BROWNE INNOVATION GROUP

Monday, March 31, 2014

BIG’s Blog: Who is Clayton Christensen? Part 1.

Over the last several years in both articles and blogs outside the nonprofit fundraising space, the references to Clayton Christensen are becoming more and more common. Yet virtually none of the 30 or so nonprofit fundraisers I have talked to recently have heard the name . . . hence the Two Part subject for this and the next blog.

Clayton Christensen, or, more correctly, Professor Clayton Christensen wrote a book that was first published in 1996 called The Innovator’s Dilemma.

The major theme of the book is that, from time to time, innovations (technological or otherwise) will arise. These innovations may have the possibility of displacing the existing product or business model of a company or even an industry.

When this happens, leaders face a dilemma because the new innovation never comes fully birthed and ready to displace the existing way of doing business. Therefore, adopting or incorporating the innovation into the business brings with it significant risk of disrupting current operations. However, it is also equally risky to the leader who sees the inherent value of the innovation to lose much long-term by not pursuing the innovation.

The leader thus faces a dilemma based upon this new innovation. The key decision then is how to incorporate the new innovation into the organization to minimize the disruption of current operations, yet allow the new innovation to find its feet so it can grow and achieve its potential.

Examples of both successful adoption and failed adoption are illustrated in the stories of Dayton Hudson Corporation and Eastman Kodak.

Dayton Hudson Corp., based in Minneapolis, was a major regional department store chain.
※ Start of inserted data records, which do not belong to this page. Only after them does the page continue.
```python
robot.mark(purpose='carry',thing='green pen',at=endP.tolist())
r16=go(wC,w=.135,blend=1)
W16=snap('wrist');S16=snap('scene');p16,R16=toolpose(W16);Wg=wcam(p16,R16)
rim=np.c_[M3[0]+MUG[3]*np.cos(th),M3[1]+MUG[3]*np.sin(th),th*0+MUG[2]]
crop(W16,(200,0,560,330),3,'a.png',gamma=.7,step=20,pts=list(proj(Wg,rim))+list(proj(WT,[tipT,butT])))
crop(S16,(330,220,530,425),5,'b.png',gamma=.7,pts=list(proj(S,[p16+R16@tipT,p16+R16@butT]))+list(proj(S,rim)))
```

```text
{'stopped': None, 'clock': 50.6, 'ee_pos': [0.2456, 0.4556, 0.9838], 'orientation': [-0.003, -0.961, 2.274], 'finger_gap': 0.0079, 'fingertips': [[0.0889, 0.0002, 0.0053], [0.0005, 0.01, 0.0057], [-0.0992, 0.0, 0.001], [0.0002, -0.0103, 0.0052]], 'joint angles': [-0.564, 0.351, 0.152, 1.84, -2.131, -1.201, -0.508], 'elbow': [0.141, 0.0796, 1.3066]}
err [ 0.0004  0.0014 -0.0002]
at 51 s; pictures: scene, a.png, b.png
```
In the late 1950s and early 1960s, a new retail innovation called “discount retailing” had come on the scene and had the potential to significantly impact department stores who were, at the time, the dominant form of retail with names like JC Penney and Sears being at the forefront.

The department store’s business model was to turn inventory twice a year with an average 40% margin. Discount retailing’s innovation was to turn their inventory eight times a year with an average 20% margin.

Dayton Hudson’s management decided that discount retailing was such a threat that if they did not react, their ability to grow as a company could be significantly affected. Rather than disrupt their existing department store business model, they chose to set up a separate operation with its own management team and business plan, and even created a separate name for this new division. Today we know that company as Target. Target has been so successful as the dominant profit generator for Dayton Hudson that the corporation officially changed its name to Target Corporation in 2000.

Eastman Kodak was the story of corporate success from its founding through the end of the 20th century. Kodak was arguably one of the most successful corporations in American history, and through the end of the 20th century dominated photography, owning 89% of the market for film in the United States alone.

In 1975, however, Kodak’s own engineers developed the breakthrough technology innovation for digital photography. Kodak’s CEO at the time, George Fisher, understood the implications of this innovation and the impact it would have on their traditional film business. He set a decade-long plan in place to shift the entire company to digital, even reaching out to young technology companies Microsoft and Apple in distribution partnerships. Yet Mr. Fisher and his successor could not overcome internal resistance to the plan since the film business was still such a dominant product and produced massive profits. Below the level of the CEO, resistance to shifting stifled digital product development. Digital photography product innovation was left to outside companies, and with the shift from analogue to digital post-2000, Kodak’s film business collapsed and are today in bankruptcy proceedings.